Reviews: Utopia Avenue (27)
“Brilliant, entertaining and a bit bonkers.”
(Hardback)
by Dianne Baker
You never know what you're going to get with David Mitchell. This is a fabulous story - engaging and exciting throughout. Especially enjoyable for the - clearly well researched - insights in to the music industry in the UK in the 1960's. There are some typical weird bits which make more sense if you've read some of Mitchell's other books but if you haven't, are just brilliant tangents which will delight you regardless. I loved it and so I lent it to my dad, who loved it, and my husband who is halfway through it and loves it.
“Wonderful”
(Hardback)
by Huw Rees
If you like music, the 60's, narrative, characterization, plot, story arcs. Buy this
“Incredible stuff”
(Hardback)
by Peter Fagan
Another slice of brilliance from Mitchell. I adore all his work but with Utopia Avenue he rediscovers a sense of fun and play derived from his use of late 60s London and it’s burgeoning music scene. Mitchell charts the rise and fall of the eponymous band but makes it so much more than that. Really it’s a springboard to explore the intertwined lives of the wonderfully deeply drawn characters and watch them move through the world he’s created.
“Rock and roll”
(Hardback)
by lyn deane
I really enjoyed this. I am a fan of his work and my favourite of his books was Black Swan Green.
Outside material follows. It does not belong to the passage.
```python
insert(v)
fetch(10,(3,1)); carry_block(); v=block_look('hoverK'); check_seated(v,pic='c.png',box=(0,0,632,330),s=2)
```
Utopia Avenue is in a similar style its the 60s pop scene and l lived the nods to the names and faces of the time. I loved the structure, the episodic nature linked by the album tracks. I think you would need to have read Bone Clocks to fully enjoy the sections relating to De Zoet but I think he writes great characters and it has a great feeling of time and place. I sat and read it almost non stop.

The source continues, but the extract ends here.